Is there a Cayley graph of a non-abelian finite group that is not isomorphic to any Cayley graph of any abelian group?

Question

It's the first question I post here :) I'm sorry if the question is too specific or if it's somehow repeating others.

In other words, my question is the following. Consider a Cayley graph $\Gamma$ of a non-abelian group. Consider also the family $\mathcal{F}$ of Cayley graphs of abelian groups. Is there $\Gamma$ such that, for all $\Gamma~' \in \mathcal{F}$, $\Gamma$ is not isomorphic to $\Gamma~'$?

I've read some interesting posts such as:

• Non-isomorphic groups with the same oriented Cayley graph;
• Does a Cayley graph on a minimal symmetric set of generators determine a finite group up to isomorphism?.

However, I haven't made any progress towards the answer.

Answer 1

If I understand my own 1979 catalogue of small transitive graphs, this happens first at 12 vertices. The simplest example to describe (L10 in the catalogue): take the tetrahedon and cut off each of the corners to make a little triangle; the skeleton is a cubic cayley graph but not of an abelian group.

One very simple observation is that cayley graphs of abelian groups generally have lots of 4-cycles formed by edges $g$, $h$, $g^{-1}$, $h^{-1}$ from two of the generators. So, a cayley graph of degree at least 3 without 4-cycles is not a cayley graph of an abelian group. Like the example I gave.

Answer 2

Choose your connection set $C$ so that the Cayley graph $\Gamma$ relative to $C$ is a graphical regular representation of $G$. Then the stabilizer of a vertex of $\Gamma$ is trivial. If $\Gamma$ was a Cayley graph for a second group $H$, the the order of $\mathrm{Aut}(\Gamma)$ would have order at least $|GH|$, and so its vertex stabilizers are non-trivial.

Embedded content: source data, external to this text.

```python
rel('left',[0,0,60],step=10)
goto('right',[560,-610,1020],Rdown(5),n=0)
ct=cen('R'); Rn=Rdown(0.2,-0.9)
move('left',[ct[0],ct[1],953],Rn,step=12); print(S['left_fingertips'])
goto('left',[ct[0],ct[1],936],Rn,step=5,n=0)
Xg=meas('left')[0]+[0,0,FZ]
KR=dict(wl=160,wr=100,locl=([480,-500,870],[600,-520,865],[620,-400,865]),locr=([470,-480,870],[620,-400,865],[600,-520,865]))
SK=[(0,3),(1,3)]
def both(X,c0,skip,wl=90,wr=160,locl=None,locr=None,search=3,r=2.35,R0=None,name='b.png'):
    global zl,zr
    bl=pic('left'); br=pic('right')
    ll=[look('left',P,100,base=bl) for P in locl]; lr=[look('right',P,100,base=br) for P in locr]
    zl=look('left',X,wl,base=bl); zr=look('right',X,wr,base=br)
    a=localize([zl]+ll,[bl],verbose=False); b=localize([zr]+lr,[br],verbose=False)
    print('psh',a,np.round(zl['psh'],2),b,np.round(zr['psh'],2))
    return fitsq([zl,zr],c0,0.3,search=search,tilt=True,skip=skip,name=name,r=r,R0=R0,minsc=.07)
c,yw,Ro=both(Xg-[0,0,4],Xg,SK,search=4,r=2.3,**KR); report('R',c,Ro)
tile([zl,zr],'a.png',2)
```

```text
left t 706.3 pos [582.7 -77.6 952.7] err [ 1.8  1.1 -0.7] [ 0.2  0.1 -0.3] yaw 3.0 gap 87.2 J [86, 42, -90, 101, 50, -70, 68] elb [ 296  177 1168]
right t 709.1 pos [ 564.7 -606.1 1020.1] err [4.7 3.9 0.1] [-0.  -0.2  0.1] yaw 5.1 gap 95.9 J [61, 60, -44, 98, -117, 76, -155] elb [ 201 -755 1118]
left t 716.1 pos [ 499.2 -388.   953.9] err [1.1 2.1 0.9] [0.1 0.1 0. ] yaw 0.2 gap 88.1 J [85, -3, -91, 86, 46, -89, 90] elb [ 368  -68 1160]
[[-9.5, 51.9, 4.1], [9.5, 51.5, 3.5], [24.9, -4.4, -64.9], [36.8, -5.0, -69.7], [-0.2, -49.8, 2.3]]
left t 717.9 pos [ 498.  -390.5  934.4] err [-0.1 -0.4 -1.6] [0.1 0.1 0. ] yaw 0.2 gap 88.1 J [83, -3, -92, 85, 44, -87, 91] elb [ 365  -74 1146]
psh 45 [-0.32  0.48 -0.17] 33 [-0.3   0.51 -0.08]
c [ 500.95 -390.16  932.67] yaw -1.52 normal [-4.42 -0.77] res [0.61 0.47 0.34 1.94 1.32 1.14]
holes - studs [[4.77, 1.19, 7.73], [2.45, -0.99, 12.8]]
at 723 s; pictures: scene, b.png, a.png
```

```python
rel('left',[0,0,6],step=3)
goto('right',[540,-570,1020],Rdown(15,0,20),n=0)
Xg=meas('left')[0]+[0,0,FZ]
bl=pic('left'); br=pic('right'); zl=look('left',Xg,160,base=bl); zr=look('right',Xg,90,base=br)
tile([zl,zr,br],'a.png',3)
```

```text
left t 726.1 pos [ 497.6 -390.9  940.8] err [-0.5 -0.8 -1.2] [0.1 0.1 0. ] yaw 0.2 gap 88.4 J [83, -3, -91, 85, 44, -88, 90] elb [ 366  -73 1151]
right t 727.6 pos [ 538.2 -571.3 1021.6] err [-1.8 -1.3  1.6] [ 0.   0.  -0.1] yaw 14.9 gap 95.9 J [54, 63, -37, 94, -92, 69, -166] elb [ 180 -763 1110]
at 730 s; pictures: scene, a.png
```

If $G$ is not abelian with exponent greater than four and not generalized dicyclic (google) and not one of 13 exceptional groups (with order at most 32), than it has a GRR (= graphical regular representation).

Edit: I should add that, the above exceptions aside, we expect that with probability close to 1 a randomly chosen connection set will work. This has been proved for nilpotent groups of odd order.

Answer 3

Let's assume that we are talking about finitely generated groups. The Cayley graph of a finitely generated abelian group has always either 0, 1 or 2 ends, whereas for example the Cayley graph of a nonabelian free group of rank 2 has infinitely many ends, and is thus not isomorphic to the Cayley graph of any finitely generated abelian group. So the answer to your question is yes.

Answer 4

Choose a Cayley graph on a non-abelian group with girth more than $4$. It can not be a Cayley graph on an abelian group.